SLHL: Please share an experience that was a major influence on your career decision.
Abraham: I was a junior in college, visiting the National Gallery in D.C. I was in the great sculpture hall, standing in front of two works by 19th-century French artist Jean Baptiste Carpeaux. I was captivated by the way he had turned stone into flesh. That was the moment when I knew I wanted to spend my life trying to make artwork like that.
SLHL: What has been the biggest compliment you've received in your career?
Abraham: This is tough to choose, but one that sticks out was the very first major purchase of one of my sculptures, which was purchased by a woman who was blind. It might sound like a crude joke at first, but on second thought is a very profound compliment to a sculptor.
SLHL: Who has been the biggest influencer in your career?

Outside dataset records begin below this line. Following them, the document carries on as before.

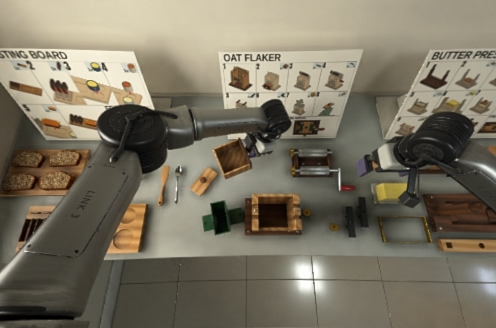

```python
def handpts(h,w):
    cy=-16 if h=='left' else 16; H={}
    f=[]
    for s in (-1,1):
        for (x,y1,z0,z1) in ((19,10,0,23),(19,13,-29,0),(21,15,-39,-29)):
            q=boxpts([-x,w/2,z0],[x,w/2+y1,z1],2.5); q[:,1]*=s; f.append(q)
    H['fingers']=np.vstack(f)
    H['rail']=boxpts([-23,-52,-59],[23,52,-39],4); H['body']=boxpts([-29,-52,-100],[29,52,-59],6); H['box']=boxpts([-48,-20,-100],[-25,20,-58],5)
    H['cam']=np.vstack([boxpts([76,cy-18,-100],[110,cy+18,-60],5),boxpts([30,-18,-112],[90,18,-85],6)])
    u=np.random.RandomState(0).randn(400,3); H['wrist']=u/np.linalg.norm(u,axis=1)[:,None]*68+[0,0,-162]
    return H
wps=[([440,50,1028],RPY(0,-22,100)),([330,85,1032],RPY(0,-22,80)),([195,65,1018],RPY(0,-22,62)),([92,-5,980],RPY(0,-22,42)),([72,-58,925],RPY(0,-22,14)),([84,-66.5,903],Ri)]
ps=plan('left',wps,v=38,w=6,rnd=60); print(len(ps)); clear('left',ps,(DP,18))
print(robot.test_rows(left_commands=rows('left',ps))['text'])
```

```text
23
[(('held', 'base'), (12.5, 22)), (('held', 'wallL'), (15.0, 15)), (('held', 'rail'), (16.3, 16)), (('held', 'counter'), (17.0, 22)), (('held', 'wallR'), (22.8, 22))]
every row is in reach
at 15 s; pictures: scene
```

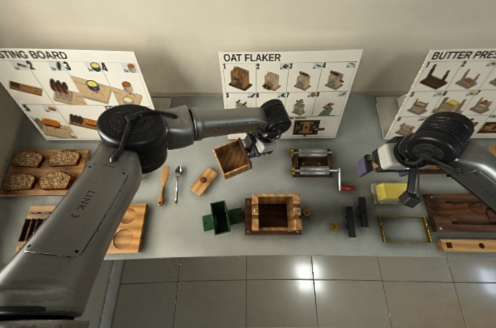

Abraham: The biggest influencer in my life and work was easily my grandfather, R. Brownell McGrew. On a personal level, he was the venerable patriarch of the family and I grew up in awe of him. On an artistic level, his paintings of the Arizona landscape and his portraits of Navajo and Hopi formed in me an expectation of what my art should look like. His ouvre inspires me to be mindful of what I’d like to leave behind. In his case, he left for posterity a visual record of a people and culture that is very nearly extinct. On a professional level, he reached a pinnacle of success that I aspire to. I can see in the arc of his career a story that lines up with my own experiences and helps me believe that there is a pathway to success.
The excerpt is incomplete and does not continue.